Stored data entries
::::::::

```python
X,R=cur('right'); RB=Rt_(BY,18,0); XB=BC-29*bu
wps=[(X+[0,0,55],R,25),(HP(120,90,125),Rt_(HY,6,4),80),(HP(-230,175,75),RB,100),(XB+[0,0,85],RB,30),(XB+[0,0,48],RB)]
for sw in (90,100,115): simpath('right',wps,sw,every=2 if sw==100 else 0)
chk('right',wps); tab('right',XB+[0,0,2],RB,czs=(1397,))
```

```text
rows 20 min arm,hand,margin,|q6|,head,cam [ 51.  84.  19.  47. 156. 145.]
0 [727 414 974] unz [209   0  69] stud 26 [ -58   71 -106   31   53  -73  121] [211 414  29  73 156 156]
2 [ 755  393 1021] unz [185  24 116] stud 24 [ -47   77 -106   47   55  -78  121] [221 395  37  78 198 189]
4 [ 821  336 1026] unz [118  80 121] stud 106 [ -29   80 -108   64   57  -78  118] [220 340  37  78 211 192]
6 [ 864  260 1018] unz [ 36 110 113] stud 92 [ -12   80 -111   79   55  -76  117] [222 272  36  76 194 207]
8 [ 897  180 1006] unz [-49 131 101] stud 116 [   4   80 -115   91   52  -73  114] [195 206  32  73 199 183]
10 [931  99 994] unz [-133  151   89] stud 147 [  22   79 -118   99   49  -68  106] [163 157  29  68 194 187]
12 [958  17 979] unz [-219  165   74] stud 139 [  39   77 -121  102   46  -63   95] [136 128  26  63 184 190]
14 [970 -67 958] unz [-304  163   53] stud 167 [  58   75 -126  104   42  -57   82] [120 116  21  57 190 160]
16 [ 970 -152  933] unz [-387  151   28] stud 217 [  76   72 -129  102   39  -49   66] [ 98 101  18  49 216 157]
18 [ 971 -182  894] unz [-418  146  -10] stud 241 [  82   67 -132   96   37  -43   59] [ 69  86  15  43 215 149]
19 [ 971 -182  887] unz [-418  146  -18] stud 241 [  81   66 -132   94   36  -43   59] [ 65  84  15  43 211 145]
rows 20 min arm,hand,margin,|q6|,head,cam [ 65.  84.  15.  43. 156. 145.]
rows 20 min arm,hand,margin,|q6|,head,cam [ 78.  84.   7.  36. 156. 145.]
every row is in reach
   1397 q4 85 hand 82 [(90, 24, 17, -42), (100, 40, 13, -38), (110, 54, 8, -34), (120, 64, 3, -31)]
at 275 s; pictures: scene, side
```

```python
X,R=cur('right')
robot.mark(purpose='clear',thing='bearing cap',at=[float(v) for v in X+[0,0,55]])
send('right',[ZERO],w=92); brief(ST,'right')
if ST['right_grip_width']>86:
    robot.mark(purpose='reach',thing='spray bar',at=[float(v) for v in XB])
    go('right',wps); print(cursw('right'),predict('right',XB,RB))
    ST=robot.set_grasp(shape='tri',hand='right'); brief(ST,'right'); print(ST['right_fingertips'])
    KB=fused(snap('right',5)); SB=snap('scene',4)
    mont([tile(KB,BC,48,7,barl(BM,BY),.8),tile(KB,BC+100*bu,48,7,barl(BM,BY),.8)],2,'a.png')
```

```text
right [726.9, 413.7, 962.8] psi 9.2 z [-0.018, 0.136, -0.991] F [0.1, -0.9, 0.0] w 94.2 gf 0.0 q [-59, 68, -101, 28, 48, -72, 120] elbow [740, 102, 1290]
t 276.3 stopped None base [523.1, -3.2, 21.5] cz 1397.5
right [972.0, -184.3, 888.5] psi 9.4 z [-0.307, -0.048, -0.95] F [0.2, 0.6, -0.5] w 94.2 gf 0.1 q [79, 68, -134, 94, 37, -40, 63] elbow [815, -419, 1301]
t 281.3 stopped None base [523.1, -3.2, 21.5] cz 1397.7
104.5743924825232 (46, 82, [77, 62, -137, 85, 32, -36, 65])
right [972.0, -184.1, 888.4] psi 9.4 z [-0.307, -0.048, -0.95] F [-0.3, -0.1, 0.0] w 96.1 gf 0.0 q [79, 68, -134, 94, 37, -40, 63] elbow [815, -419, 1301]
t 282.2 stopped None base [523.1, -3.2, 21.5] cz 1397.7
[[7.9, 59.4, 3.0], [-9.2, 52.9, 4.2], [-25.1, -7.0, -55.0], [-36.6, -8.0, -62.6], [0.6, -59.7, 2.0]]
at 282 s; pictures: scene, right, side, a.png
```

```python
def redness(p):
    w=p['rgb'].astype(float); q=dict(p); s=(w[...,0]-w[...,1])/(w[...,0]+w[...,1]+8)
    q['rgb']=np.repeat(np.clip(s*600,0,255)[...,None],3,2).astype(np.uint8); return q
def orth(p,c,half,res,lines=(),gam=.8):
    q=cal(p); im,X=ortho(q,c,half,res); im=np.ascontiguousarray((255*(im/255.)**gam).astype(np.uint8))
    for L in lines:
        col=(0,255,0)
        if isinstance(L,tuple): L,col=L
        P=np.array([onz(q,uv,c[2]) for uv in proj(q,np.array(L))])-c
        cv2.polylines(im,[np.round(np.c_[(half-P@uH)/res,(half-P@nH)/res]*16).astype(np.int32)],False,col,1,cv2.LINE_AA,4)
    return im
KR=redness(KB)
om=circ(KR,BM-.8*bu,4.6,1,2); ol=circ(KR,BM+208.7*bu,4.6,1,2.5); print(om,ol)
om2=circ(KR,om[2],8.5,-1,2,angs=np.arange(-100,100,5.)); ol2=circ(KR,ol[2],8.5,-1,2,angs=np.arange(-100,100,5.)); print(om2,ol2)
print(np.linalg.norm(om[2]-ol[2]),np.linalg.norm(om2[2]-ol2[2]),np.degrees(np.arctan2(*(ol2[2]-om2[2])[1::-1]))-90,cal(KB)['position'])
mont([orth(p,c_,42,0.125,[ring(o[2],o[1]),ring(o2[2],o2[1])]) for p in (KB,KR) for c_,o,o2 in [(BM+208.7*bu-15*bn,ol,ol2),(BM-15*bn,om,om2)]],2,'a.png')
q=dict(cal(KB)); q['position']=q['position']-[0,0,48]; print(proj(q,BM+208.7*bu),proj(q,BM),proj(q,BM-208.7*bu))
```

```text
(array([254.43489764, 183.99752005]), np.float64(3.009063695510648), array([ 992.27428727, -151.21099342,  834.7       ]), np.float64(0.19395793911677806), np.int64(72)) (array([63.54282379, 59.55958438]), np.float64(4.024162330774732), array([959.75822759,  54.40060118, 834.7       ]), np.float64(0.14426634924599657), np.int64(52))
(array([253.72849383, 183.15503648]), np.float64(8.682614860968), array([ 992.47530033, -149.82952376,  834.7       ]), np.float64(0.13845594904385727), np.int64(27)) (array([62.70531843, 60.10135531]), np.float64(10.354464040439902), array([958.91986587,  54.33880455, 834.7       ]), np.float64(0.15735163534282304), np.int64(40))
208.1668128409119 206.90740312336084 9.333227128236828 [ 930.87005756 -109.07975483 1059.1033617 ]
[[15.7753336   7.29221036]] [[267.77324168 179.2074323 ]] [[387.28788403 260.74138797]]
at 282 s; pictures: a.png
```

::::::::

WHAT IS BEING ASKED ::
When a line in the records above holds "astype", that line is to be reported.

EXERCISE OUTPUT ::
    w=p['rgb'].astype(float); q=dict(p); s=(w[...,0]-w[...,1])/(w[...,0]+w[...,1]+8)
    q['rgb']=np.repeat(np.clip(s*600,0,255)[...,None],3,2).astype(np.uint8); return q
    q=cal(p); im,X=ortho(q,c,half,res); im=np.ascontiguousarray((255*(im/255.)**gam).astype(np.uint8))
        cv2.polylines(im,[np.round(np.c_[(half-P@uH)/res,(half-P@nH)/res]*16).astype(np.int32)],False,col,1,cv2.LINE_AA,4)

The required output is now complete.